I read recently in a book by Sherry Weddell, Forming Intentional Disciples her astute observation to the comment often heard today: “There are not enough vocations in the Church today.” Sherry without diminishing the beauty and necessity of Holy Orders (bishops, priests and deacons) and consecrated life (men and women religious) says there are plenty of vocations. The problem is that we are not recognizing most of them! Her point, not missed by this bishop, is that the laity have a vital role to play in the Church. The laity have a vital role to play in building God’s Kingdom. They, too, have a God-given mission to accomplish.
The primary vocation shared by all is to live lives that are holy, rooted in the Gospel. Individually, this vocation takes shape as those called to marriage, or holy orders, or religious life, and some as single celibates. At the heart of the Christian vocation is the invitation to model our life on the life of Christ. To be created in the image and likeness of God is to be created for communion. The life of Christ was a total self gift to the Father in obedience to His will. The life of Christ was a total self gift to all of humanity to fulfill the Father’s work of redemption.

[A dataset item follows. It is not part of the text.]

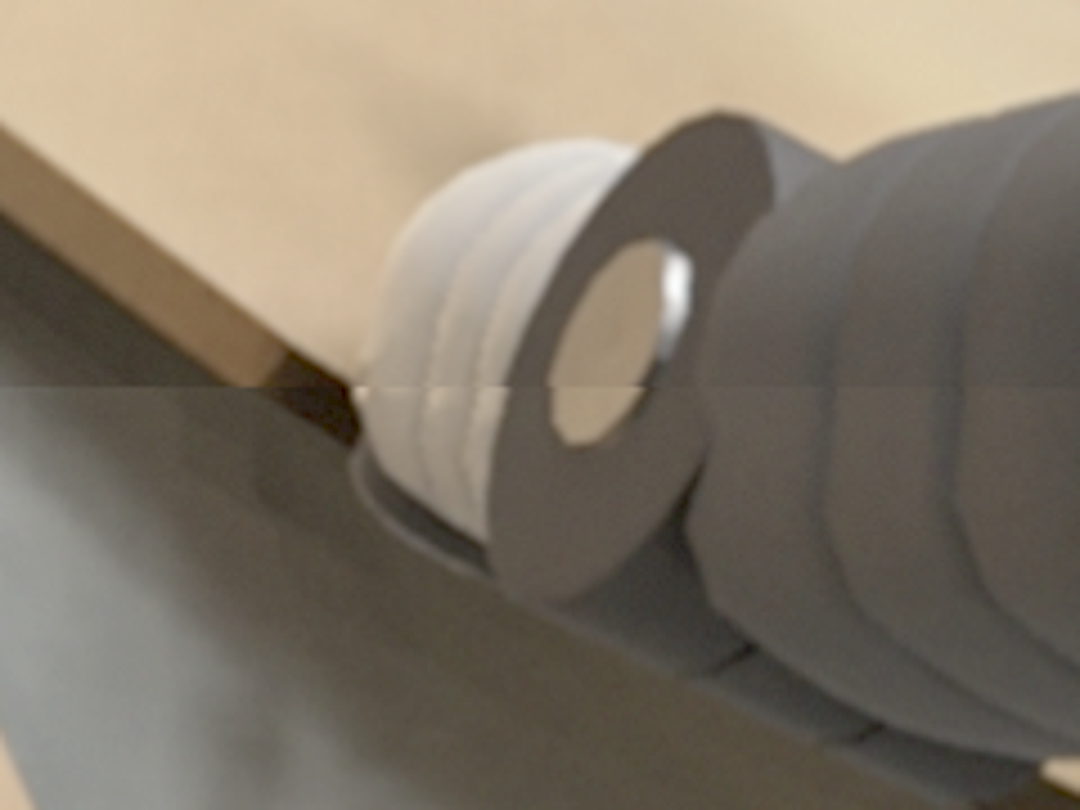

Here in lies the heart of all vocations; self gift. Each of us is called to live our life not for self, but for God, His Church, and for others. It is in this self gift that we achieve true self-realization. As we live this call from Christ to live our lives for him, we come to deeper realization of the gifts He has given us to aid us in furthering His Kingdom. This is what the active faith-life for each of us means; following Christ, actively participating in the sacramental life of the Church, and actively participating in the ministries of the Church that ultimately lead others to Christ.
Please join me in praying that more and more people discover their vocation in life. Join me in praying that more and more people discover the particular way God is inviting them to actively follow Christ and to build up His Kingdom. Join me in asking that each of us discover the joy of knowing, loving, and serving our God!